7) How has the ongoing crisis affected DocSend? Has your usage increased or decreased?

He told us that “the usage has increased considerably. Our company is growing really quickly, but it’s also a really stable company. Because if you have to spend a ton of money on demand gen to grow, then you run out of money, and if you stop that, your growth stops. So, a lot of companies have this, we got to raise another round of funding every four months. And if we don’t have that money to spend, then we stop growing and that’s fine. That usually fits like an enterprise business model as you have a payback period and a very sticky software. Then again, that’s those $50K and up contracts that the business is going after. And our insight is that there’s a lot of software for that category, but there’s not a lot of software for the category that we’re going after, and that requires a different go to market motion.

8) What’s the future like for DocSend? Any cool features that one should look out for?

I think we’re just going to continue to make our software more useful for people and make it more applicable to different use cases. I’d hope that the person who uses DocSend for fundraising would turn around and give it to their sales team to use. They then give it to the HR team for getting signatures done. They might use it as well as a board portal, or an investor relations portal so they can securely share all their investor updates.
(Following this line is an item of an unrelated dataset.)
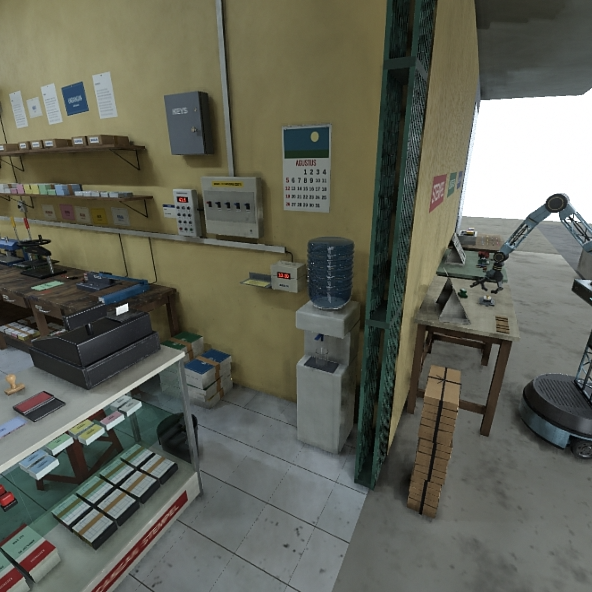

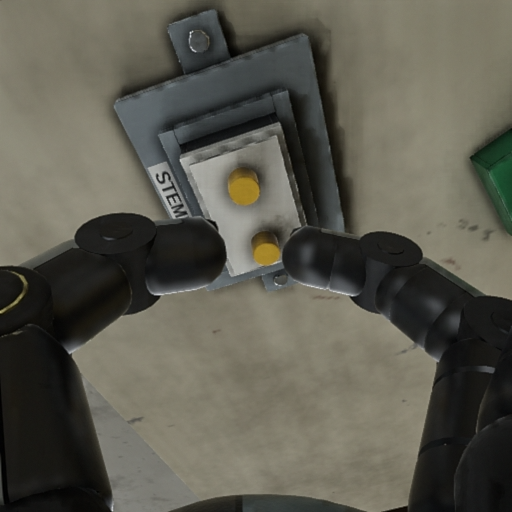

So we just hope people will discover using DocSend and more and more situations for using it, which makes it stickier,” Mr Russ Heddleston replied.

9) What are your favorite SaaS products out there? 

He said that “I love Calendly. I think they’ve done a really good job of executing. Then there are Slack and Zoom, which are quite hot right now. I really admire Lucidchart as a company and how they built that. I think MailChimp has also done just a phenomenal job with executing on its strategy. Adobe has done an amazing job pivoting to be a SaaS company. I mean, they’re obviously much bigger, and it gets even more impressive that they’ve been able to turn it like that. I think PagerDuty is a fantastic company as well. How they’ve been able to create a category that wasn’t there and have done a really excellent job of bundling too.